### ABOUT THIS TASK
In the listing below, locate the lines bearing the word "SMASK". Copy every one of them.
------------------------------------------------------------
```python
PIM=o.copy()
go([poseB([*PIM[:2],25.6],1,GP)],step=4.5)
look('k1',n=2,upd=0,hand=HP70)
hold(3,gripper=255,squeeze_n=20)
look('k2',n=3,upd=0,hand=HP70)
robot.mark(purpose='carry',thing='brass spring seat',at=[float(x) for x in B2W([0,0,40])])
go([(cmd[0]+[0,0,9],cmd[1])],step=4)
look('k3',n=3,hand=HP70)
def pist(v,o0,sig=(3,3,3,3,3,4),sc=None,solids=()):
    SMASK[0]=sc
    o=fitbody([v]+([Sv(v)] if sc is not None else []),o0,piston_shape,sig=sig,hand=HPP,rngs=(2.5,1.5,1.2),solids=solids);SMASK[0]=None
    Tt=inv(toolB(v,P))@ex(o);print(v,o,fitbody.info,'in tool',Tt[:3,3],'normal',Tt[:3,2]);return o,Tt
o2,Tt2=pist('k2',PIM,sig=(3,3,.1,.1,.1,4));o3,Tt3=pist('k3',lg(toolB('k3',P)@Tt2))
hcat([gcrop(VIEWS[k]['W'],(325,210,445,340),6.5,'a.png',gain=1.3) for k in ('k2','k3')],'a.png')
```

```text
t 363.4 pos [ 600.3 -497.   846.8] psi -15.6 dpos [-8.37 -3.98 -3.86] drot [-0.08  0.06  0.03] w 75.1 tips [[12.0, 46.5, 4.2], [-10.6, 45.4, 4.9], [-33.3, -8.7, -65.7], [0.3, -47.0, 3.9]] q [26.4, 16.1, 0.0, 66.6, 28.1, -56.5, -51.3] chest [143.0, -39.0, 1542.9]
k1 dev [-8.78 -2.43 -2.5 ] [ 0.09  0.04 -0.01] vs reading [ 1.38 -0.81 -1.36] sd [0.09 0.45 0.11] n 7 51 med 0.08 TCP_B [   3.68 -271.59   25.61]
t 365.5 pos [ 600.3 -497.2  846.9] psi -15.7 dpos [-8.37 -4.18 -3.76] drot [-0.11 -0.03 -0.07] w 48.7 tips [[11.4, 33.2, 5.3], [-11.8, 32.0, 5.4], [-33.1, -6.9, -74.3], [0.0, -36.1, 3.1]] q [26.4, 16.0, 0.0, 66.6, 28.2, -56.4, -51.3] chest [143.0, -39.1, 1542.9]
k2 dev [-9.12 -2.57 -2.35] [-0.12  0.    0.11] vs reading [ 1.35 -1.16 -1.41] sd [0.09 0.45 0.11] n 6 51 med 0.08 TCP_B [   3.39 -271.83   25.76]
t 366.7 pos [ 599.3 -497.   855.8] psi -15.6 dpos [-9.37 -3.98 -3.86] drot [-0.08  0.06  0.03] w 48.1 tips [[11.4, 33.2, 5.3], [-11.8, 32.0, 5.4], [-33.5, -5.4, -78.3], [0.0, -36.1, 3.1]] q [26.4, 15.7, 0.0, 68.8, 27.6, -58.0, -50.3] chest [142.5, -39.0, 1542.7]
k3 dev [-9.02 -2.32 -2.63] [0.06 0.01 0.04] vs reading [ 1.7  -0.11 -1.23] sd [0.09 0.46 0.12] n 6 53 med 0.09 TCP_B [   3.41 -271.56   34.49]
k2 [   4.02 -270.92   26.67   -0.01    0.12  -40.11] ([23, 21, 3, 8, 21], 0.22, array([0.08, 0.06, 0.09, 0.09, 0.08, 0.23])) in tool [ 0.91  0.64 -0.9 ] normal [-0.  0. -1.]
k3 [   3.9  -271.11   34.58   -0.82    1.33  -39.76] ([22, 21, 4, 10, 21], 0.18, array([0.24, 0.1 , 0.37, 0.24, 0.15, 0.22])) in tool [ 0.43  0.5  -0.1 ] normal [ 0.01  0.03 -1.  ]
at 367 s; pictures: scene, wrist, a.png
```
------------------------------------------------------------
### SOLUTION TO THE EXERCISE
    SMASK[0]=sc
    o=fitbody([v]+([Sv(v)] if sc is not None else []),o0,piston_shape,sig=sig,hand=HPP,rngs=(2.5,1.5,1.2),solids=solids);SMASK[0]=None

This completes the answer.